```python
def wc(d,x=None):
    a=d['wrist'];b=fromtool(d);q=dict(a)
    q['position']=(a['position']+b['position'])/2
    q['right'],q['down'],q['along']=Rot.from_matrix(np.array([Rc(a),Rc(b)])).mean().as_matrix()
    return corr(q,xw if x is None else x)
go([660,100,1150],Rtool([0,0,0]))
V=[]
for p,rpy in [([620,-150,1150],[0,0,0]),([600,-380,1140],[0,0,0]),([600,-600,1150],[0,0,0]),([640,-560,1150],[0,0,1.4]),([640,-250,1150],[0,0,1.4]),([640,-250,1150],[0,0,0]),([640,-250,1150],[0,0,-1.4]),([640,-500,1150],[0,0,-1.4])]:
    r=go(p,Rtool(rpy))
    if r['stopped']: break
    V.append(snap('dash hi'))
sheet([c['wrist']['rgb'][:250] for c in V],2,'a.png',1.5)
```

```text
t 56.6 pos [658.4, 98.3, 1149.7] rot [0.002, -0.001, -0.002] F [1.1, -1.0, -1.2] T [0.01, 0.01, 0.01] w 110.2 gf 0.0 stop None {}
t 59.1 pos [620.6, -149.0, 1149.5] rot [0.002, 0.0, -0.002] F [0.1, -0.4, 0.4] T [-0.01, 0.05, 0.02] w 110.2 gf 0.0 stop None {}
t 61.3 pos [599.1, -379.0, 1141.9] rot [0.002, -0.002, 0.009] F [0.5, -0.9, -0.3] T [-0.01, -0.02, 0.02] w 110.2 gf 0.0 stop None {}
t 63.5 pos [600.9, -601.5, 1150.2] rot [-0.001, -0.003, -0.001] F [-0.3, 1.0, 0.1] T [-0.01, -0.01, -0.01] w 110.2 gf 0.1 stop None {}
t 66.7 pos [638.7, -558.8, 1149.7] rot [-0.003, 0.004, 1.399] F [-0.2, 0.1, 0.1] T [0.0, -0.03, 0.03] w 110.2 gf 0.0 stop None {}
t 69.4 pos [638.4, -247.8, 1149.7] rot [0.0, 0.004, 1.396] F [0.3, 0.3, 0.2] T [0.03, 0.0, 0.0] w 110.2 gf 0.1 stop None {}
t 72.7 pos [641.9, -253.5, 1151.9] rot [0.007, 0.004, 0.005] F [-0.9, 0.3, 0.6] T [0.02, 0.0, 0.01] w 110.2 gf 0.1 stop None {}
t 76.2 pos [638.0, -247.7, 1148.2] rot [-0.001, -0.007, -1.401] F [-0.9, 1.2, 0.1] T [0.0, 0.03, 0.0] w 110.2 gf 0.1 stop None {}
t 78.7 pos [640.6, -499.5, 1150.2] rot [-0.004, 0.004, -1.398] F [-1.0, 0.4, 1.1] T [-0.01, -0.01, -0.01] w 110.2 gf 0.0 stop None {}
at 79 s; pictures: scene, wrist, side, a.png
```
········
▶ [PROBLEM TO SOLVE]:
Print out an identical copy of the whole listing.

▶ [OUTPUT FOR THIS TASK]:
```python
def wc(d,x=None):
    a=d['wrist'];b=fromtool(d);q=dict(a)
    q['position']=(a['position']+b['position'])/2
    q['right'],q['down'],q['along']=Rot.from_matrix(np.array([Rc(a),Rc(b)])).mean().as_matrix()
    return corr(q,xw if x is None else x)
go([660,100,1150],Rtool([0,0,0]))
V=[]
for p,rpy in [([620,-150,1150],[0,0,0]),([600,-380,1140],[0,0,0]),([600,-600,1150],[0,0,0]),([640,-560,1150],[0,0,1.4]),([640,-250,1150],[0,0,1.4]),([640,-250,1150],[0,0,0]),([640,-250,1150],[0,0,-1.4]),([640,-500,1150],[0,0,-1.4])]:
    r=go(p,Rtool(rpy))
    if r['stopped']: break
    V.append(snap('dash hi'))
sheet([c['wrist']['rgb'][:250] for c in V],2,'a.png',1.5)
```

```text
t 56.6 pos [658.4, 98.3, 1149.7] rot [0.002, -0.001, -0.002] F [1.1, -1.0, -1.2] T [0.01, 0.01, 0.01] w 110.2 gf 0.0 stop None {}
t 59.1 pos [620.6, -149.0, 1149.5] rot [0.002, 0.0, -0.002] F [0.1, -0.4, 0.4] T [-0.01, 0.05, 0.02] w 110.2 gf 0.0 stop None {}
t 61.3 pos [599.1, -379.0, 1141.9] rot [0.002, -0.002, 0.009] F [0.5, -0.9, -0.3] T [-0.01, -0.02, 0.02] w 110.2 gf 0.0 stop None {}
t 63.5 pos [600.9, -601.5, 1150.2] rot [-0.001, -0.003, -0.001] F [-0.3, 1.0, 0.1] T [-0.01, -0.01, -0.01] w 110.2 gf 0.1 stop None {}
t 66.7 pos [638.7, -558.8, 1149.7] rot [-0.003, 0.004, 1.399] F [-0.2, 0.1, 0.1] T [0.0, -0.03, 0.03] w 110.2 gf 0.0 stop None {}
t 69.4 pos [638.4, -247.8, 1149.7] rot [0.0, 0.004, 1.396] F [0.3, 0.3, 0.2] T [0.03, 0.0, 0.0] w 110.2 gf 0.1 stop None {}
t 72.7 pos [641.9, -253.5, 1151.9] rot [0.007, 0.004, 0.005] F [-0.9, 0.3, 0.6] T [0.02, 0.0, 0.01] w 110.2 gf 0.1 stop None {}
t 76.2 pos [638.0, -247.7, 1148.2] rot [-0.001, -0.007, -1.401] F [-0.9, 1.2, 0.1] T [0.0, 0.03, 0.0] w 110.2 gf 0.1 stop None {}
t 78.7 pos [640.6, -499.5, 1150.2] rot [-0.004, 0.004, -1.398] F [-1.0, 0.4, 1.1] T [-0.01, -0.01, -0.01] w 110.2 gf 0.0 stop None {}
at 79 s; pictures: scene, wrist, side, a.png
```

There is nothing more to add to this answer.